Argentina concede refúgio a foragido do 8 de Janeiro
Pela primeira vez, um condenado pelo STF pelos ataques às sedes dos três Poderes obtém status de refugiado no país vizinho
Joel Borges Correa, condenado pelo Supremo Tribunal Federal a 13 anos e seis meses de prisão, pelo envolvimento nos ataques de 8 de janeiro de 2023, recebeu nesta terça-feira, 10, o status de “refugiado” político na Argentina. É a primeira vez que um condenado pelos ataques às sedes dos três Poderes do Brasil obtém esse benefício no país vizinho.
A decisão partiu da Conare (Comissão Nacional para Refugiados), órgão estatal integrado por funcionários de diferentes ministérios do governo de Javier Milei, responsável por analisar e deferir pedidos de refúgio.

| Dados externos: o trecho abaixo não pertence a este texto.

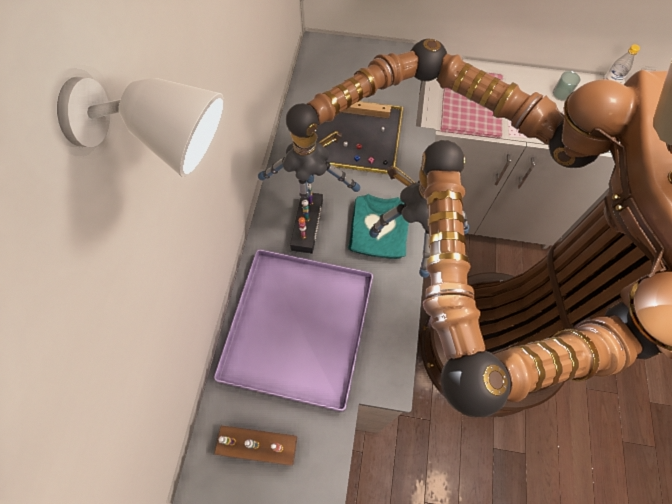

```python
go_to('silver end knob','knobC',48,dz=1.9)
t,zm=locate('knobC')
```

Preso ao tentar fugir para o Chile
Correa foi detido pela Polícia Federal argentina em novembro de 2024, na localidade turística de El Volcán, na província de San Luis, durante uma abordagem de rotina em posto de controle de trânsito. No carro, havia apenas uma mala com roupas. O brasileiro tentava atravessar a Cordilheira dos Andes em direção ao Chile quando foi interceptado. Antes da prisão, vivia em Buenos Aires.
O caso não é isolado. Ao menos outros três condenados pelo STF pelos mesmos ataques foram detidos na Argentina: Wellington Luiz Firmino, com pena de 17 anos; Joelton Gusmão de Oliveira, também condenado a 17 anos; e Rodrigo de Freitas Moro Ramalho, com 14 anos. Firmino, assim como Correa, foi preso enquanto tentava cruzar a fronteira com o Chile.
Argumento de perseguição política
A maior parte dos brasileiros detidos na Argentina solicitou refúgio, alegando ser vítima de perseguição política no Brasil. O processo de análise costuma ser lento, e o caso de Correa é o primeiro a ter decisão favorável.
Segundo a Conare argentina, refugiado é “uma pessoa que se encontra fora de seu país devido a fundados temores de perseguição por motivos de raça, religião, nacionalidade, pertencimento a determinado grupo social ou opiniões políticas, e que não pode ou não quer, em razão desses temores, recorrer à proteção de seu país”.
O órgão também reconhece como refugiado quem fugiu porque “sua vida, segurança ou liberdade estão ameaçadas pela violência generalizada, por conflitos armados, por violações massivas de direitos humanos ou por outras circunstâncias que tenham perturbado gravemente a ordem pública”.